それでも身体から緊張感が抜けないのは、全てがウォン以下、伍合会の人間が醸し出す雰囲気のせいだ。
(美味しいもの食べている時くらい笑えよっ)
 楓は視線を津山に移す。
楓達とはかなり離れた場所に膳を作られた津山は、ピッシリと背筋を伸ばしたまま、微動だにせずウォンを見据えていた。

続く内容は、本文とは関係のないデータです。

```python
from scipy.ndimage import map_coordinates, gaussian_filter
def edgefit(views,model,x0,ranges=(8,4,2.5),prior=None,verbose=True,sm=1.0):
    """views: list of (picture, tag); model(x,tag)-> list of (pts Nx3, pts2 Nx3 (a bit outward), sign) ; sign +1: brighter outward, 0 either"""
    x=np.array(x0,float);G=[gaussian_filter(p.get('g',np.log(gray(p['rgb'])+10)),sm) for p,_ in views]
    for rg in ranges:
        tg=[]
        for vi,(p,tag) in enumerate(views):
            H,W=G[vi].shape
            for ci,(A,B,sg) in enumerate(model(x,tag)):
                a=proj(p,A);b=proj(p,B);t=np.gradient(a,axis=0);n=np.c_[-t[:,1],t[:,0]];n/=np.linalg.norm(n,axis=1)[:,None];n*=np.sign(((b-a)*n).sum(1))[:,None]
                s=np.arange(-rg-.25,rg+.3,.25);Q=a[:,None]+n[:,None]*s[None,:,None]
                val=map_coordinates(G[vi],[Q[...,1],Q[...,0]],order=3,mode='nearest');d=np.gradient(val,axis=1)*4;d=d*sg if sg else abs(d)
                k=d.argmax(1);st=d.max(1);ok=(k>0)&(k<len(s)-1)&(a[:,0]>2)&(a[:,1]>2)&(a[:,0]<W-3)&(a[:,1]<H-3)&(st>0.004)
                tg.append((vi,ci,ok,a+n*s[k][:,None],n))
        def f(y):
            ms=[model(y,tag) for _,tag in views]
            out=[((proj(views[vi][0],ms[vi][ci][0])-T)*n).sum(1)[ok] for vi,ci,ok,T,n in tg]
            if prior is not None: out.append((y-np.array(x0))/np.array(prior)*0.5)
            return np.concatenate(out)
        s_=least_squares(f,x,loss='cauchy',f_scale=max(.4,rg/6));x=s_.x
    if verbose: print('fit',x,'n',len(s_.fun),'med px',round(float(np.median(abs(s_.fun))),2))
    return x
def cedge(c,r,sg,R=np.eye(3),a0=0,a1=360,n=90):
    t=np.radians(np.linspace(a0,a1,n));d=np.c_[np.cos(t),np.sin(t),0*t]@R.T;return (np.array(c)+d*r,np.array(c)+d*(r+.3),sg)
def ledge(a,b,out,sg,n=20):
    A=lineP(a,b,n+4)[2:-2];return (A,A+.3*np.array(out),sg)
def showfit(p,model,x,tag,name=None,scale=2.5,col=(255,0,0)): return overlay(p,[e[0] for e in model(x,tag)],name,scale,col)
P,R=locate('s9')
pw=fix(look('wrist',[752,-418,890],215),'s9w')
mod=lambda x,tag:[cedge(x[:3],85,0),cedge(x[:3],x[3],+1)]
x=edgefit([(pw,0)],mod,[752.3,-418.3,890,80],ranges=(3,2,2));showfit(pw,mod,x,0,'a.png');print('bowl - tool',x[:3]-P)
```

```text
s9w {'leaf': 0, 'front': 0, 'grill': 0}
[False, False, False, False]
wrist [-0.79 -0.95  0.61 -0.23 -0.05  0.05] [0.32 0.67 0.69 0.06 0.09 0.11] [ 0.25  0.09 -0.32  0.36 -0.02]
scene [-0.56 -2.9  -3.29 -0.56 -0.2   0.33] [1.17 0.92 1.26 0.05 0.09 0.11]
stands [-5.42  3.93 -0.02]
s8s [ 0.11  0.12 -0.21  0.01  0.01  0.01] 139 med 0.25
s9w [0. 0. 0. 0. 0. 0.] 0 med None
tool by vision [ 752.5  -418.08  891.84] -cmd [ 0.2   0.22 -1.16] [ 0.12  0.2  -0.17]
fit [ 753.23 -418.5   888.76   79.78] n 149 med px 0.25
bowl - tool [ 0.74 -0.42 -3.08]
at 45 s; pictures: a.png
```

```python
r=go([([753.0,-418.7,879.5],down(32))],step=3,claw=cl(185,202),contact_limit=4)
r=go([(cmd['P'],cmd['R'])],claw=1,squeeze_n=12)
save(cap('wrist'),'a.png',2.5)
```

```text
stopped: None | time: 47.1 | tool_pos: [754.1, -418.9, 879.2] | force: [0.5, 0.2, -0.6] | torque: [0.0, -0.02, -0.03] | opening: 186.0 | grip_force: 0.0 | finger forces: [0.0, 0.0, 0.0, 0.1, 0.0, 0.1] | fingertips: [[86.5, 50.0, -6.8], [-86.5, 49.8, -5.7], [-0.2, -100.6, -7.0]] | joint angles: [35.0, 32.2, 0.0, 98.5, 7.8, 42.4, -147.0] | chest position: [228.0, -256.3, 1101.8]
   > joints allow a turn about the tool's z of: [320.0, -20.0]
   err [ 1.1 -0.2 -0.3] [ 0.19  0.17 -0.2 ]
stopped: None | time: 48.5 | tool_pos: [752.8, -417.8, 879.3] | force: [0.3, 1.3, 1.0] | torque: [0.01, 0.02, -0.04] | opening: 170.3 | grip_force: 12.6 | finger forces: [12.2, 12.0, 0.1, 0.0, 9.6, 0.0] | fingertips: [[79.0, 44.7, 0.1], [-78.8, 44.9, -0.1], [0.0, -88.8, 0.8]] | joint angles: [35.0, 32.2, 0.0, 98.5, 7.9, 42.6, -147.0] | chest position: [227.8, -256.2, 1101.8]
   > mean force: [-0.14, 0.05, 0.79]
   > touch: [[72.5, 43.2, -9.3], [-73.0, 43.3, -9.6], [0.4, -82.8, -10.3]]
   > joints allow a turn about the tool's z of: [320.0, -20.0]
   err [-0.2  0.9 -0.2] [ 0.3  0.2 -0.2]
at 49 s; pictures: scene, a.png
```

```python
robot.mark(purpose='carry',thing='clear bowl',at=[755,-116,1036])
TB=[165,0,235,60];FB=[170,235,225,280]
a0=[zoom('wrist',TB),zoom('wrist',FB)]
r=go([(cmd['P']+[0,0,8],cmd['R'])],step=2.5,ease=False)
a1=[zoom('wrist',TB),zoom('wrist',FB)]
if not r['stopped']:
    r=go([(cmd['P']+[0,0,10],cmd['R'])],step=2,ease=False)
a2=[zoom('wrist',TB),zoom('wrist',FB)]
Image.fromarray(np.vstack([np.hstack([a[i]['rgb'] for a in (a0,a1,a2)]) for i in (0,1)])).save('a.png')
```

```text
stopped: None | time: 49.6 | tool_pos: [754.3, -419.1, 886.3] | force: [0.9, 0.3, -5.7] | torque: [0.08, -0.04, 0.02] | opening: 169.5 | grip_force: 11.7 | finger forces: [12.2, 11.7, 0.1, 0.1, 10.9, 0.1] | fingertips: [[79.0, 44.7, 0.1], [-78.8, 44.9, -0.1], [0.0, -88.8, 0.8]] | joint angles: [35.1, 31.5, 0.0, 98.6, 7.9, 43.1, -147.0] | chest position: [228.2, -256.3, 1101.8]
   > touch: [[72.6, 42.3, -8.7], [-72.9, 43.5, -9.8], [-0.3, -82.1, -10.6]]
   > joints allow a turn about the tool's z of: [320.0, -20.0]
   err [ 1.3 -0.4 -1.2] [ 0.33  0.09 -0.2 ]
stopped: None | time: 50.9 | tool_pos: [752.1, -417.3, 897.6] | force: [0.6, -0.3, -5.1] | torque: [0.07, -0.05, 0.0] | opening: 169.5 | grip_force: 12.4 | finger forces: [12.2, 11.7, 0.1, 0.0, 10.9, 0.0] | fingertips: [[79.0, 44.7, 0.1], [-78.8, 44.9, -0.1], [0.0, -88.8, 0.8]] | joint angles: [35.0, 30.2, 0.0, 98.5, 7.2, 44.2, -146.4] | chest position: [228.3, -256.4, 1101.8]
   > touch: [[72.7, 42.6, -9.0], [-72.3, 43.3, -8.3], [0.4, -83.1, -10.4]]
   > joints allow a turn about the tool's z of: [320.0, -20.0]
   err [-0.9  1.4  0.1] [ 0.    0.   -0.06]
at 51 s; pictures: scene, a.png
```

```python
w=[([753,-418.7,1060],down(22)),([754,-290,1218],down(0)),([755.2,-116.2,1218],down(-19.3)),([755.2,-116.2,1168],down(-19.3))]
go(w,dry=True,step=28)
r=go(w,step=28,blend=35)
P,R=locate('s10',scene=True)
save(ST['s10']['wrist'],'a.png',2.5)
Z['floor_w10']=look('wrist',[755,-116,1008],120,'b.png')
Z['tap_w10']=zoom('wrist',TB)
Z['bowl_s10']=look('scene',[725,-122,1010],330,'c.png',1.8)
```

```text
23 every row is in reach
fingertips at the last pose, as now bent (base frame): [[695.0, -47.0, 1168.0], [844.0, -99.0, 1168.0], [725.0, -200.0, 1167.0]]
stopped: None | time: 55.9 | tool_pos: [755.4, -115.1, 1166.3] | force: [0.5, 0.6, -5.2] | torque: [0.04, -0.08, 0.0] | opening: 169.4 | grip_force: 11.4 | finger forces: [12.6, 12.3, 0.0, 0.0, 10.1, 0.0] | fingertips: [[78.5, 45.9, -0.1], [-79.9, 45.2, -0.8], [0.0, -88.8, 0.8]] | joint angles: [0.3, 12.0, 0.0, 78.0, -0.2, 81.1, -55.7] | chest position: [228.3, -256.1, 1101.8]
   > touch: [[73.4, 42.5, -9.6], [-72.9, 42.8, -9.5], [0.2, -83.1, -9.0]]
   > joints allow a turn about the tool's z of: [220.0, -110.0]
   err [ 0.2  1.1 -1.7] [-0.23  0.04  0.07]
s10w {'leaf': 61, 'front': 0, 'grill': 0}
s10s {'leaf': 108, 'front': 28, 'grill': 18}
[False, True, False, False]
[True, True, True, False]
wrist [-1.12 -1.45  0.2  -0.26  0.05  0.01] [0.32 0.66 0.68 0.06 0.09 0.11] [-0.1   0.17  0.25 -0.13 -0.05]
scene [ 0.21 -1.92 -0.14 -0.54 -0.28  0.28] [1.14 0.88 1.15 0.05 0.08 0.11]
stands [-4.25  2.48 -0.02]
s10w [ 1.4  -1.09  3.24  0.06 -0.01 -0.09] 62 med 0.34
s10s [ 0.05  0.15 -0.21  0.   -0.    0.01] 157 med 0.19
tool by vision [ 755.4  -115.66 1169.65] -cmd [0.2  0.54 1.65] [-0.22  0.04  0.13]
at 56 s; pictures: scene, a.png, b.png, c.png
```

少しでもおかしな素振りをすれば直ぐに立ち上がれる体勢なのだろうが、そんな津山の一挙手一動を監視するかのよう
にウォンの手下が周りを囲っている。
(何なんだよ・・・・・)
 焦れるほどの静かな心理戦を好まない楓は、バンッと箸を置いてウォンを見つめた。
 「俺に何の用なのかはっきり言えば?」
 「・・・・・」
 「俺みたいな子供を、それも弱小な組の人間にわざわざ会う理由なんてないはずだろ?」
 「楓」
 「それと!勝手に人の名前呼ばないでくれる?」
 「・・・・・なるほど、毛並みはいいが気性は荒い」
まるで独り言のように呟いたウォンは、うっすらとした笑みを僅かに深めた。
 「洸和会を知っているか?」
 「・・・・・洸和会?」
 直ぐにはピンと来なかった楓とは違い、津山の視線はいっそう鋭い光を帯びた。
 「お前の話は、洸和会から聞いた」
 「俺、の?」
 「最上に毛並みのいいペットがいると。飼う気があるなら500万ドルで用意すると言っていた」
 「500万ドル?」
(今幾らだっけ・・・・・100円としても・・・・・!)
 「ご、5億?・・・・・なに、それ?人身売買ってそんな法外な金額が動くわけ?」
それが自分に付けられた値段だと自覚しないまま楓が呆れたように言うと、ウォンはクスクスと小さく笑った。